For best results, we recommend using the Structured Outputs API to get responses in a structured and validated data format.
from vlmrun.client import VLMRun

# Initialize the VLMRun client
client = VLMRun(api_key="<VLMRUN_API_KEY>")

# Caption the image
response = client.agent.completions.create(
    model="vlmrun-orion-1:auto",
    messages=[
        {"role": "user",
        "content": [
          {"type": "text", "text": "Generate a detailed caption for this image"},
          {"type": "image_url", "image_url": {"url": "https://storage.googleapis.com/vlm-data-public-prod/hub/examples/image.caption/car.jpg", "detail": "auto"}}
        ]
      }
    ],
)

# Print the response
print(response.choices[0].message.content)
# >> "A classic, light turquoise Volkswagen Beetle..."
from vlmrun.client import VLMRun
from pydantic import BaseModel, Field

# Define the response schema
class ImageCaption(BaseModel):
    caption: str = Field(..., description="Detailed caption of the scene")
    tags: list[str] = Field(..., description="Tags that describe the image")

# Initialize the VLMRun client
client = VLMRun(api_key="<VLMRUN_API_KEY>")

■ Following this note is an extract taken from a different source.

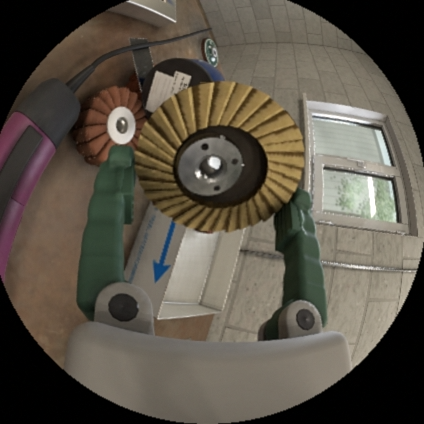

# Caption the image with structured output
response = client.agent.completions.create(
    model="vlmrun-orion-1:auto",
    messages=[
        {"role": "user",
        "content": [
          {"type": "text", "text": "Generate a detailed caption for this image"},
          {"type": "image_url", "image_url": {"url": "https://storage.googleapis.com/vlm-data-public-prod/hub/examples/image.caption/car.jpg", "detail": "auto"}}
        ]
      }
    ],
    response_format={"type": "json_schema", "schema": ImageCaption.model_json_schema()}
)

# Validate the response
result = ImageCaption.model_validate_json(response.choices[0].message.content)
# >>> ImageCaption(caption="...", tags=[...])
import { VlmRun } from "vlmrun";

// Initialize the VLMRun client
const client = new VlmRun({
  apiKey: "<VLMRUN_API_KEY>",
  baseURL: "https://api.vlm.run/v1"
});

// Caption the image
const response = await client.agent.completions.create({
  model: "vlmrun-orion-1:auto",
  messages: [
    {
      role: "user",
      content: [
        { type: "text", text: "Generate a detailed caption for this image" },
        { type: "image_url", image_url: { url: "https://storage.googleapis.com/vlm-data-public-prod/hub/examples/image.caption/car.jpg", detail: "auto" } }
      ]
    }
  ]
});

console.log(response.choices[0].message.content);
import { VlmRun } from "vlmrun";
import { z } from "zod";
import { zodToJsonSchema } from "zod-to-json-schema";

// Define the response schema with Zod
const ImageCaptionSchema = z.object({
  caption: z.string().describe("Detailed caption of the scene"),
  tags: z.array(z.string()).describe("Tags that describe the image")
});

// Initialize the VLMRun client
const client = new VlmRun({
  apiKey: "<VLMRUN_API_KEY>",
  baseURL: "https://api.vlm.run/v1"
});

// Caption the image with structured output
const response = await client.agent.completions.create({
  model: "vlmrun-orion-1:auto",
  messages: [
    {
      role: "user",
      content: [
        { type: "text", text: "Generate a detailed caption for this image" },
        { type: "image_url", image_url: { url: "https://storage.googleapis.com/vlm-data-public-prod/hub/examples/image.caption/car.jpg", detail: "auto" } }
      ]
    }
  ],
  response_format: {
    type: "json_schema",
    schema: zodToJsonSchema(ImageCaptionSchema)
  }
});

const result = ImageCaptionSchema.parse(JSON.parse(response.choices[0].message.content));

FAQ

You can ask simply ask for a more detailed caption by providing a more detailed prompt. In most cases, you can provide the number of words you want the caption to be, and the model will generate a more detailed caption.
  • Common Objects: person, car, truck, bus, bicycle, motorcycle
  • Scenes: street, building, park, forest, beach, etc.
  • Time-of-Day: morning, afternoon, evening, night
  • Weather: sunny, cloudy, rainy, snowing, etc.
The tags come in the format of a list of strings.